Failed Tubing and Clamping Assemblies Can Lead to Forced Outages…or Worse
by Dave Righthouse – Senior Project Engineer, Plant Operations
A recent spate of tubing clamp and grommet failures have made the industry news. While they don’t sound very menacing, they can cause injury, equipment damage, fires and forced outages. Maintenance literature for these minor but essential components seems scarce, and they don’t typically get inspected on a proactive basis, often resulting in surprised, required responses. Performing unscheduled and unplanned maintenance further elevates the risk of errors and mishaps.
Recently, a NAES-operated plant experienced a forced outage caused by a hydraulic tubing leak. Fortunately, the staff spotted and contained it before significant damage could occur. The power industry has recorded numerous incidents at other facilities that weren’t so fortunate. A hydraulic or lube oil leak near a hot turbine case can ignite and develop quickly into a conflagration, resulting in an extended outage and significant loss.
Here are some preventive measures that will help mitigate the risk of such a thing happening in your plant:
- Determine if your facility has written maintenance instructions for inspection and repair of tubing clamps and grommets. Consider lube oil, hydraulic, station and instrument air, compressors and similar systems. Make sure control cabinets, system skids and equipment packages are included.
- Determine if the maintenance instructions are sufficiently robust to inspect/repair all fixtures used to secure high-pressure hydraulic, lube oil and other pressurized fluid lines. Maintenance instructions should include the following:
- Check all clamps and grommets for looseness.
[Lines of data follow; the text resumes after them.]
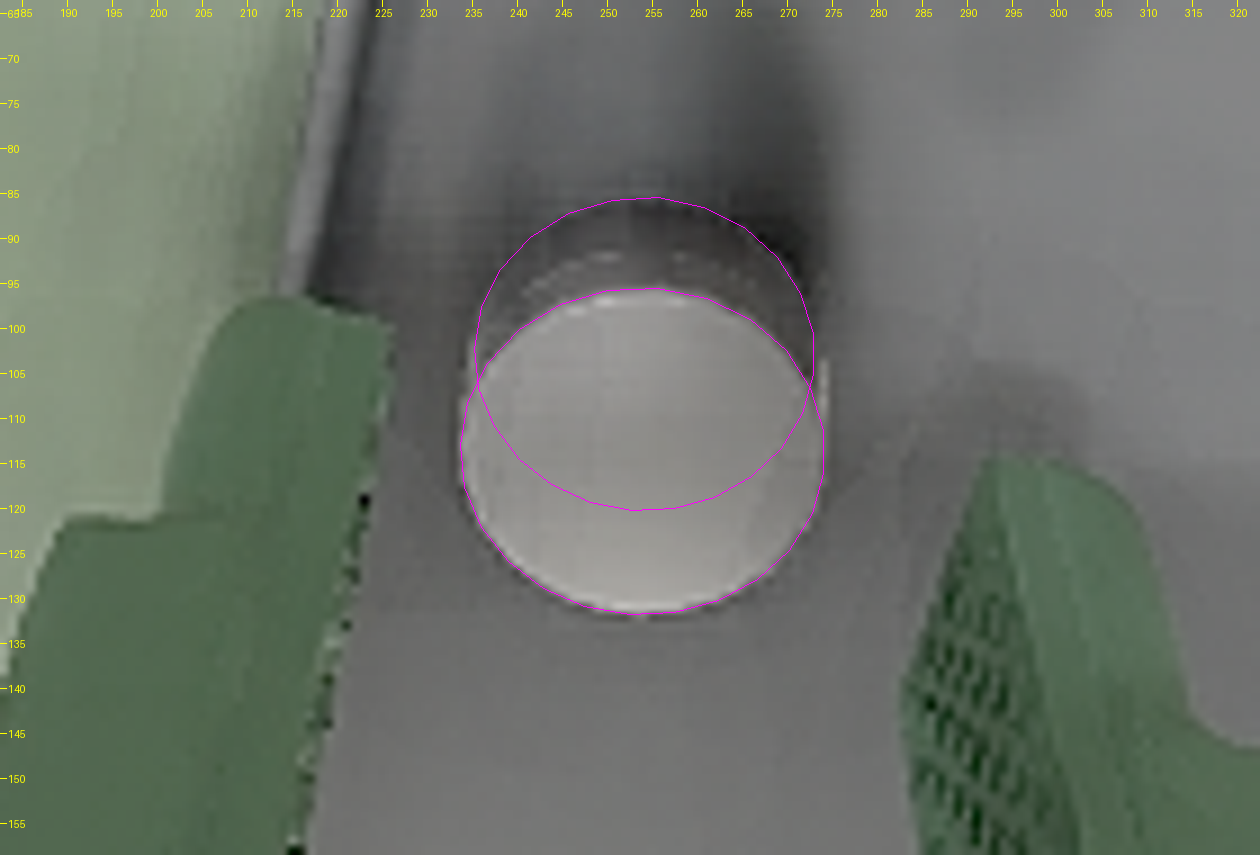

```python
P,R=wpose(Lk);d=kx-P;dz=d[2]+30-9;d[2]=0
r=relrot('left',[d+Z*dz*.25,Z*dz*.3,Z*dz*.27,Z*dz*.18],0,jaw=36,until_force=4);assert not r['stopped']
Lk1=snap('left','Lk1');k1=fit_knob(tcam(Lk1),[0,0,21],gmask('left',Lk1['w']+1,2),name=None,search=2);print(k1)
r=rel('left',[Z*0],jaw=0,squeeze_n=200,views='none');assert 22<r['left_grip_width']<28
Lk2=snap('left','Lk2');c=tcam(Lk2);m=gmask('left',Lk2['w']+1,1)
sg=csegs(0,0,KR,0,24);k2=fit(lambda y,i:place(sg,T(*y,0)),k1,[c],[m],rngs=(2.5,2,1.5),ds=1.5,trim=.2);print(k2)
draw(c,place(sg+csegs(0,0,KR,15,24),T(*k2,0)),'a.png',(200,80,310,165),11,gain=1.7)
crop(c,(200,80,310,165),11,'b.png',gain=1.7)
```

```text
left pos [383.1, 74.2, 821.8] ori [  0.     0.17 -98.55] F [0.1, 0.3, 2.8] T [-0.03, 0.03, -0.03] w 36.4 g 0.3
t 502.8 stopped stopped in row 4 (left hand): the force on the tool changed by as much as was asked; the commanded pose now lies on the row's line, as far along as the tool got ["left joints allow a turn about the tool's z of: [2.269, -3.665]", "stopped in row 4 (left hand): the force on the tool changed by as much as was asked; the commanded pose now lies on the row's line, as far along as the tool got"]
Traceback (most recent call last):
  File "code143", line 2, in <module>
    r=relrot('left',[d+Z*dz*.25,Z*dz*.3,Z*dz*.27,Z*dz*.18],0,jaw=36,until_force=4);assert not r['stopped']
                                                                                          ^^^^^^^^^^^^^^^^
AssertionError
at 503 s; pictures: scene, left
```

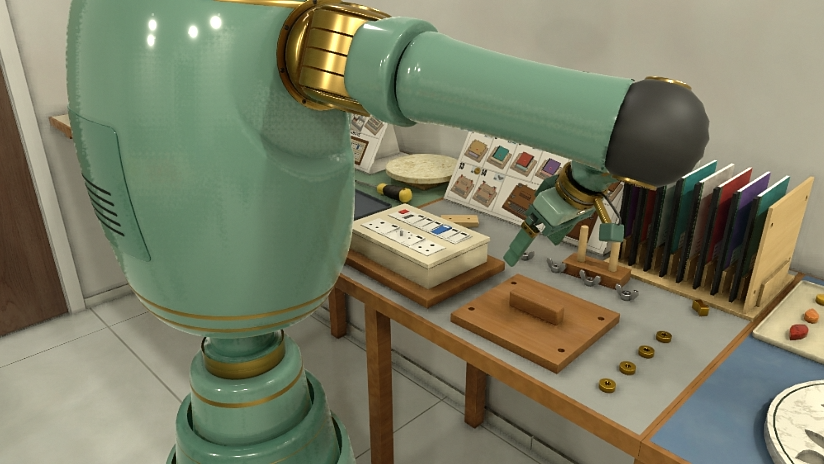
The tube section supported by the clamp assembly should be securely fastened in place, allowing no movement that would enable contact with other equipment.
- Ensure there are sufficient clamps and appropriate spans to properly secure all tubing.
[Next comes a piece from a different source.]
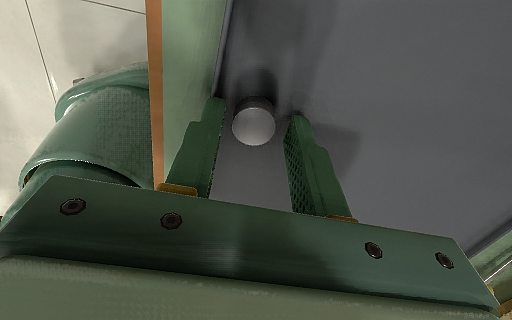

- Inspect the grommets for deterioration caused by:
- Saturation by oil, hydraulic or other fluid
- Brittleness due to age, heat, sunlight, low humidity
- Loss of material due to vibration, cutting or chafing
- Determine if the maintenance routine is properly scheduled for the conditions observed. Certain applications may require inspection/repair or, in more critical applications, mandated replacement at periodic intervals.
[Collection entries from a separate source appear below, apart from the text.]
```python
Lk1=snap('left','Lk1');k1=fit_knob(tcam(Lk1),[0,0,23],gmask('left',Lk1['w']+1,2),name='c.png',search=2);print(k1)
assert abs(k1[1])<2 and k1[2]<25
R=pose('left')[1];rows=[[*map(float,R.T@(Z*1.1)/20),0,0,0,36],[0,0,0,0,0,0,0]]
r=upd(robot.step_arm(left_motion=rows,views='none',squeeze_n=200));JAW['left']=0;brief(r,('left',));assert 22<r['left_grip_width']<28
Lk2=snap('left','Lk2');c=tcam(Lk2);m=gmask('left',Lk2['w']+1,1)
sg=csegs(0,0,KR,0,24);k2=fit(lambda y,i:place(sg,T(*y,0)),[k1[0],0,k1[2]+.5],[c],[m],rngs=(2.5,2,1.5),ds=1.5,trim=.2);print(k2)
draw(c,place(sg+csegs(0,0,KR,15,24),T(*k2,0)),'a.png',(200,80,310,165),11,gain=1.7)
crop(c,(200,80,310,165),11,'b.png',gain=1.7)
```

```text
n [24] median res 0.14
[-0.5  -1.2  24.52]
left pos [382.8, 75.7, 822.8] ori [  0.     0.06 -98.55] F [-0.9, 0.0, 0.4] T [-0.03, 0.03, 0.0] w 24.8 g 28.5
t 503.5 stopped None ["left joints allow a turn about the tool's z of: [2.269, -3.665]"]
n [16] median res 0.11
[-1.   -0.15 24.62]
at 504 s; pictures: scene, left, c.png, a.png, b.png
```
- Document and track failures, servicing actions and other related activities; use this data to adjust maintenance routines to ensure reliable operation and correct preventive activities.
- Ensure the facility keeps a sufficient inventory of clamping and grommet material. If critical supplies are not available, it can sway a decision to wait for the next maintenance interval before replacing, thus increasing risk of failure with possible catastrophic consequences.
- Should the plant determine that sufficient preventive measures are not in place, use the above recommendations to develop the required routines and instructions.